Pour autant les Policiers n’ont pas à être  des cibles tant de défoulements aveugles que d’attaques délibérées de la part d’éléments incontrôlés comme ceux qui ont dernièrement  incendié un véhicule de patrouille mettant la vie des fonctionnaires en danger. Pareils actes hautement condamnables  ne peuvent que desservir le mouvement protestataire et exciter  les tenants d’une répression à tout crin.

Nous comptons à ce jour dans les rangs des forces de l’ordre trop de blessés et aussi  trop de surmenés, trop de personnes insuffisamment aguerries. Il doit être remédié à ces dysfonctionnements.

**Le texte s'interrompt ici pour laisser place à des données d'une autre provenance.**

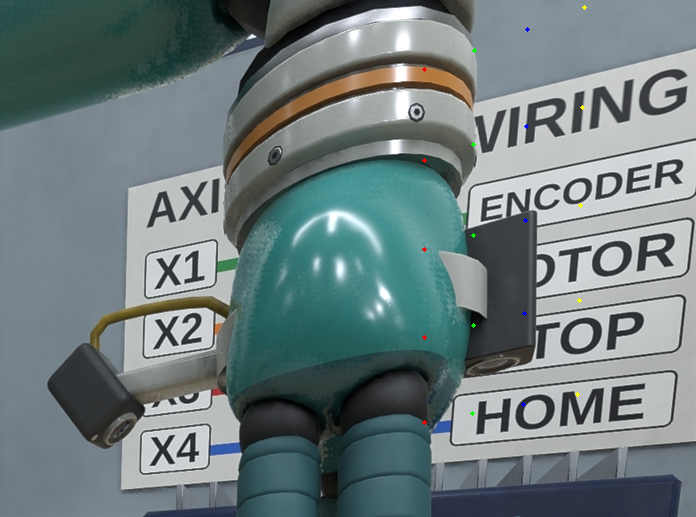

Il devient urgent que le gouvernement prenne la réelle mesure des évènements  et cesse d’exposer la population et les forces de Police ou de Gendarmerie à des violences qui ne peuvent que croitre en intensité et gravité. Le strict respect de la loi s’impose : les manifestations autorisées doivent pouvoir se dérouler de bout en bout sous la protection des forces de l’ordre et seules les infractions caractérisées aux personnes quelles  qu’elles  soient   et aux biens doivent faire l’objet de leur intervention.  

Restaurer la confiance mutuelle nous semble passer par la concertation préalable .Exacerber les tensions de chaque côté ne peut que conduire à une catastrophe.

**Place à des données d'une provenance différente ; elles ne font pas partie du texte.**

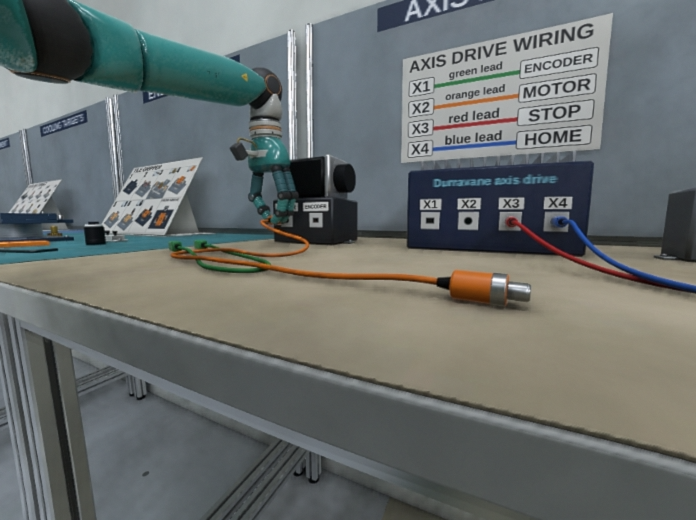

En cela les rassemblements contre une prétendue haine anti-flic apparaissent comme des postures démagogiques participant à la manipulation de l’opinion publique  et comme du pur racolage politicien.  Les policiers et gendarmes, à tous les niveaux de la hiérarchie,  qui assument correctement leurs missions sont généralement appréciés. Ils n’ont aucun souci à se faire.

L’exploitation médiatique dirigée participe également à l’aggravation du climat social ; une information plus neutre, plus équitable serait souhaitable comme de mettre l’accent sur ce qui rassemble les gens  plutôt que de les monter les uns contre les autres, oubliant au passage d’exposer et d’analyser  les causes profondes des mobilisations.  

Quant aux instances syndicales, administratives,  politiques, gouvernementales  « Errare humanum est, perseverare est diabolicum »  pourraient  leur dire les tenants des citations.

Ce projet de loi El Khomri est mal inspiré, hâtivement et mal ficelé, rejeté par une majorité de gens. Revoir sa copie n’est nullement déshonorant ! L’imposer dans ces conditions : si !

 

Ne négligeons pas le fait qu’Il impacte déjà par certains aspects et certaines dispositions la Fonction publique qui ne tardera pas à faire les frais des diktats libéraux. Emmanuel MACRON ne s'en est pas caché.  Les fonctionnaires ont tout à craindre et je les invite à se solidariser avec les travailleurs du secteur privé et à exprimer leur mécontentement et leurs inquiétudes.

C'était l'expression de l'UFR CGT POLICE .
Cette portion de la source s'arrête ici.